End-to-End Network Intrusion Detection System: A Complete Machine Learning Practice with 18 Model Configurations

The CS-324 Machine Learning course team at FAST-NUCES University developed an end-to-end network intrusion detection system covering the entire process from data collection to model deployment. Through traffic feature engineering, innovative noise injection strategies, and comparison of 18 model configurations (including three categories: logistic regression, decision trees, and neural networks), the best model achieved an F1 score of 0.9092, providing a practical example for the application of machine learning in the field of network security.

Network intrusion detection is essentially a binary classification problem (normal/attack traffic), with the core goal of high recall (the cost of missed detection is far higher than that of false positives).

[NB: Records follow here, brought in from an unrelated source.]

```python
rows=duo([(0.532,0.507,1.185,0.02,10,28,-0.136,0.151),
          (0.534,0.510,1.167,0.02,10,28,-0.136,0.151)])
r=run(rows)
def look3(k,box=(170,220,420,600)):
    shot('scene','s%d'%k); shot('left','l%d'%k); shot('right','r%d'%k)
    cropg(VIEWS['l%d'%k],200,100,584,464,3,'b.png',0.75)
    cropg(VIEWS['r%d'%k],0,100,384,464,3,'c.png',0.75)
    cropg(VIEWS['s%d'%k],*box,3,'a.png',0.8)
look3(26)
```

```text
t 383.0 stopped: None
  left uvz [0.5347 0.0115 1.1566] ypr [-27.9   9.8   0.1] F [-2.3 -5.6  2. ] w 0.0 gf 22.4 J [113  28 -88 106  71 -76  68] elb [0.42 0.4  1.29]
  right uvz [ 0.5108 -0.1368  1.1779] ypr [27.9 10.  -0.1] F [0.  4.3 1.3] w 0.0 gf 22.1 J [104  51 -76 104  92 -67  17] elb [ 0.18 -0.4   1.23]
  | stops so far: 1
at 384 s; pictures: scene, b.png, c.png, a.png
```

The project dataset contains 11,051 traffic samples and 9 engineered features, comparing 18 model configurations (three algorithm families, two data split ratios: 70/15/15 and 80/10/10).

The data was collected from a controlled laboratory using Wireshark/Tshark; normal traffic includes Google Meet, HTTPS, etc., while attack traffic was generated using Kali tools (SYN Flood, nmap scans, etc.). Nine key features were extracted: total number of packets, flow duration, average packet length, etc., with a balanced class distribution (47.2% normal, 52.8% attack).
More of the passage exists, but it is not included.